Among four important oils by Pierre Bonnard in the sale, Nu assis, Fleurs dans les cheveux (Étude de nu) reinterprets the classic theme of the female nude; a motif that would preoccupy Bonnard for much of his career (estimate $500/700,000). As with many of his best works, Bonnard depicts a quiet and contained interior, which serves as a place of repose for this female figure, believed to be his lover and eventual wife, Marthe de Méligny. The canvas vibrates with the colorful texture of fabrics and decorative patterns, most prominently in the blue screen that enlivens many of Bonnard’s interior scenes from this period. Reclined, lost in thought, with a bright flower adorning her hair, Bonnard’s female nude aligns more closely with the neo-classical nudes of the nineteenth century.

Painted in 1918, Femme de le jardin de Cagnes (Femme assise dans l'herbe) is an exquisite example of Pierre-Auguste Renoir's mature landscapes (estimate $500/700,000). His subtle variations of color combined with his fluid brushstrokes endow the image with beauty, finesse and harmony. Dominated by a range of bright and modulated tones of greens and blues, the palette underscores Renoir's fascination with the fleeting effects of light and weather, which he sought to capture through painting en plein air.

Upon his return to Havana in 1941 after a long sojourn in Madrid and Paris, Lam embarked on a deliberate exploration of his Black Cuban identity. During this seminal period of production in Havana, Lam executed works which melt human, animal and vegetal attributes into creatures that evoke the spirit of Caribbean Afro-Cuban culture, as depicted in La Fugue (La Terreur, La Peur dans la nuit) (estimate $800,000/1.2 million).These works are marked by a graphic sensibility with clear lines, symmetry and concentrated applications of ochre color on somber backgrounds.

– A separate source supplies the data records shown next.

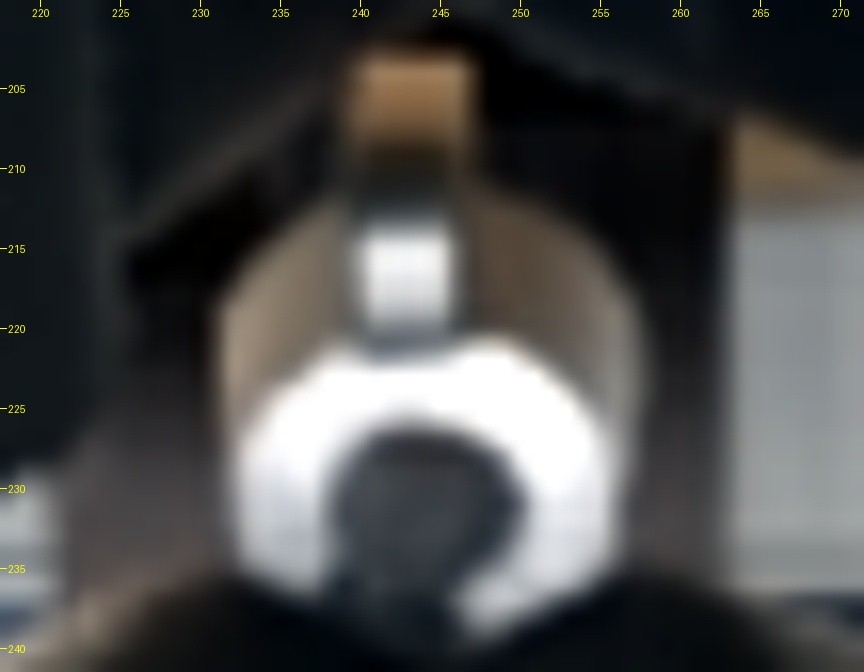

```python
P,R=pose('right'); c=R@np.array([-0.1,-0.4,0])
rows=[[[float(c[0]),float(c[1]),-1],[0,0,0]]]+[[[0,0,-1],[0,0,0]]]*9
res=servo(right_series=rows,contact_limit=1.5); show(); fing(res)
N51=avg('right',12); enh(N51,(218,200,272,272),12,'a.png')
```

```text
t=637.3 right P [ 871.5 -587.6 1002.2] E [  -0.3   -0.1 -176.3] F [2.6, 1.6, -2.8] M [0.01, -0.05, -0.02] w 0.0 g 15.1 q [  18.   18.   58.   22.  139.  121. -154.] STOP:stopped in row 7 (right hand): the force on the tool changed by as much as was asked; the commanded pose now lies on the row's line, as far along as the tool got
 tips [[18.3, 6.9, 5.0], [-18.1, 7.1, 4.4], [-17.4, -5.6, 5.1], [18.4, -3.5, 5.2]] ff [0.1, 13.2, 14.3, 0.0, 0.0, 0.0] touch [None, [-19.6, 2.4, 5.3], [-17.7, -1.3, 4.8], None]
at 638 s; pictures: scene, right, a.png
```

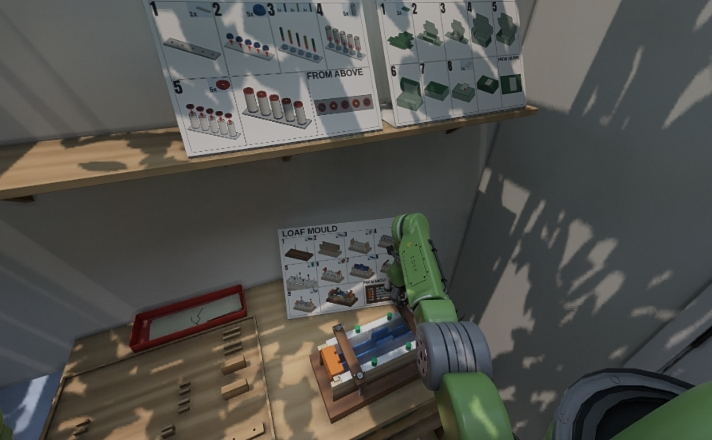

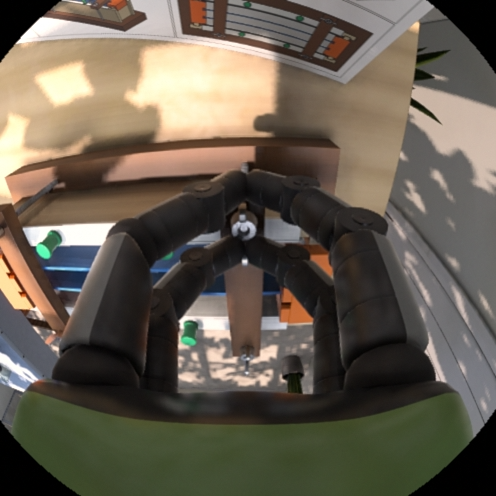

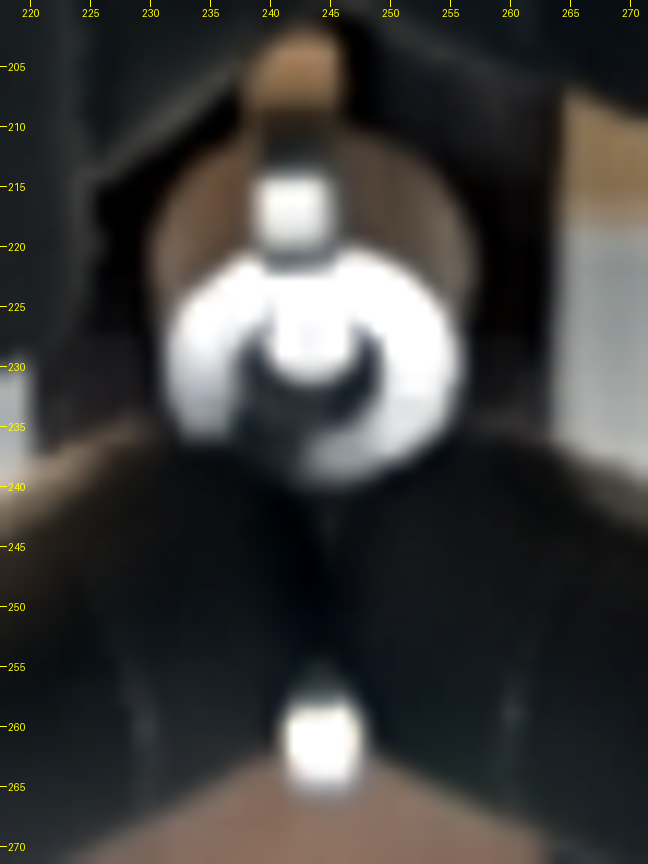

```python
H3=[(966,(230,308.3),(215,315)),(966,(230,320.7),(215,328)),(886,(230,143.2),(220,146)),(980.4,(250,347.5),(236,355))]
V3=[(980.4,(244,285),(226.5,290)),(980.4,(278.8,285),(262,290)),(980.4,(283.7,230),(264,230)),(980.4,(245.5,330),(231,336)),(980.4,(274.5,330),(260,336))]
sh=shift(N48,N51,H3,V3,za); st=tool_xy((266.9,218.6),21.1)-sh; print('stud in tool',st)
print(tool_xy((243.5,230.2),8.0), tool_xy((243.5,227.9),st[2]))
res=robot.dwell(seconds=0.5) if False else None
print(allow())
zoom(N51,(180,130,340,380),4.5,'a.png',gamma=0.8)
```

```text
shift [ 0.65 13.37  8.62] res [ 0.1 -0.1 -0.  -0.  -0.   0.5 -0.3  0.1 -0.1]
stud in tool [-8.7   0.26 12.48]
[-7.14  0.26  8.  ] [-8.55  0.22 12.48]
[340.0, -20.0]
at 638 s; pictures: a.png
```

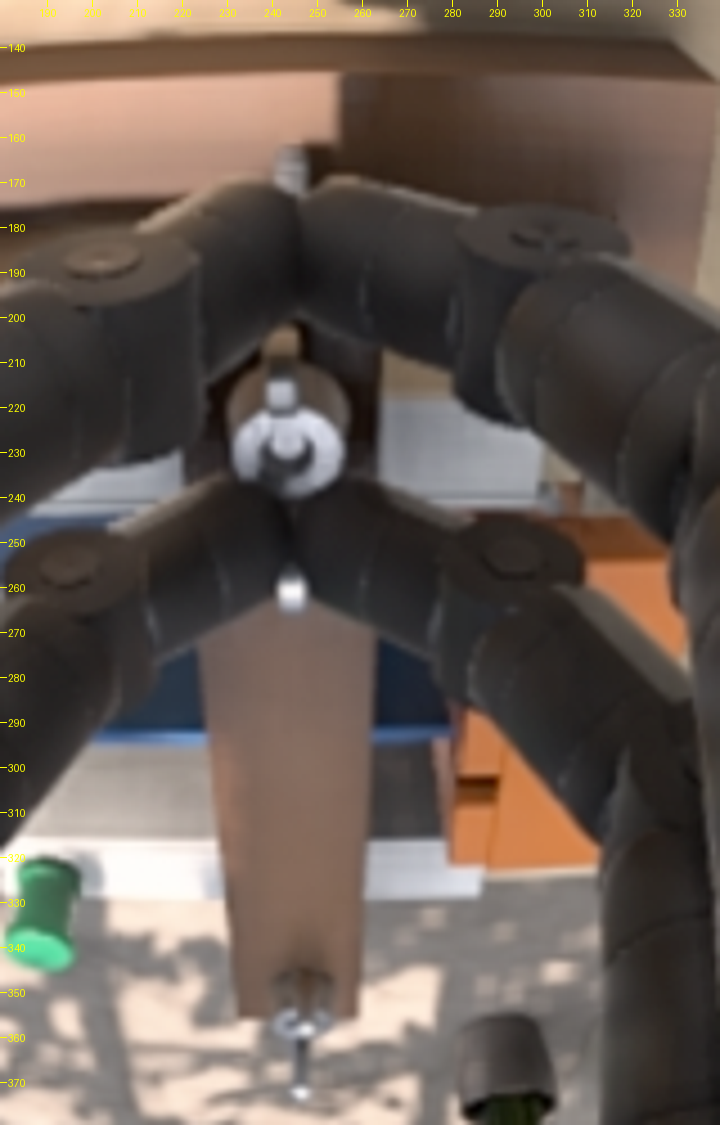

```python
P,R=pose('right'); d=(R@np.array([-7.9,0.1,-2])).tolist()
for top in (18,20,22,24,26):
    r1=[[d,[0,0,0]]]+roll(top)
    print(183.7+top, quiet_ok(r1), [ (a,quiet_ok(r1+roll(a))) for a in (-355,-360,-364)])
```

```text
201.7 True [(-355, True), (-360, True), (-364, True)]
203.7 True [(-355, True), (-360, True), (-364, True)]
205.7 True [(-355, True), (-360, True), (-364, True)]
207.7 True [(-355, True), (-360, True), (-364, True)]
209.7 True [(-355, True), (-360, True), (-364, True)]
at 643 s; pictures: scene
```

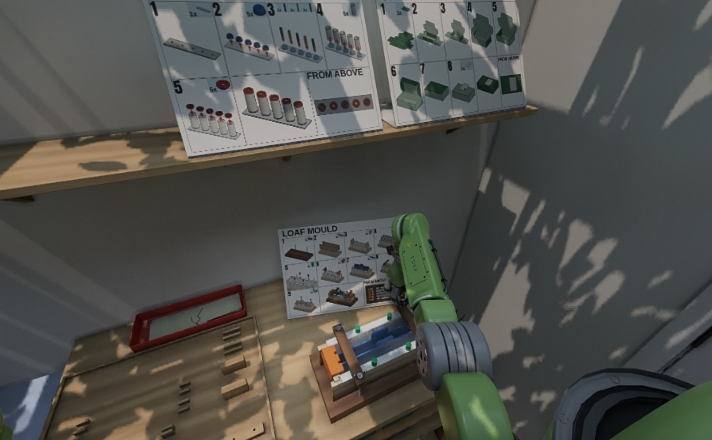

The upper and lower figures in La Fugue (La Terreur, La Peur dans la nuit) display horned birds suspended in mid-flight, meeting the gaze of the viewer with a blank yet penetrating stare.

Following the success of Mario Carreño’s Cortadores de caña, which sold for a record-breaking $2.7 million in the Impressionist & Modern Art Day sale in June, the November sale will feature La lavandera, signaling a fervent moment of visual development for the artist (estimate $250/350,000). Like many of his peers, Carreño’s transatlantic movements led him to consider—and encounter first-hand—the legacies of the dominant artistic currents of the time. Coalescing stylistic influences ranging from the Italian Renaissance master Raphael to Pablo Picasso, Carreño’s creative output signaled an original and transformative new voice within the cannon of Modernism. Exhibited in 1942 at Galería Lyceum, La lavandera shares the atmospheric tensions and preoccupations favored by surrealists Max Ernst and Óscar Domínguez. Here a premonitory sky is bathed in washes of intense blues, yellows, blacks, and reds – a spectral coloration uniquely characteristic to the stormy tropics. Carreño executed only a limited number of paintings during this vital year, most of which now reside in institutional collections, including The Museum of Modern Art, New York and the Museo Nacional de Bellas Artes, Havana. Their productive genesis, while incorporating the sensibilities of European Surrealism, ultimately triumphed in their distinctly profound Cuban-Caribbean tone.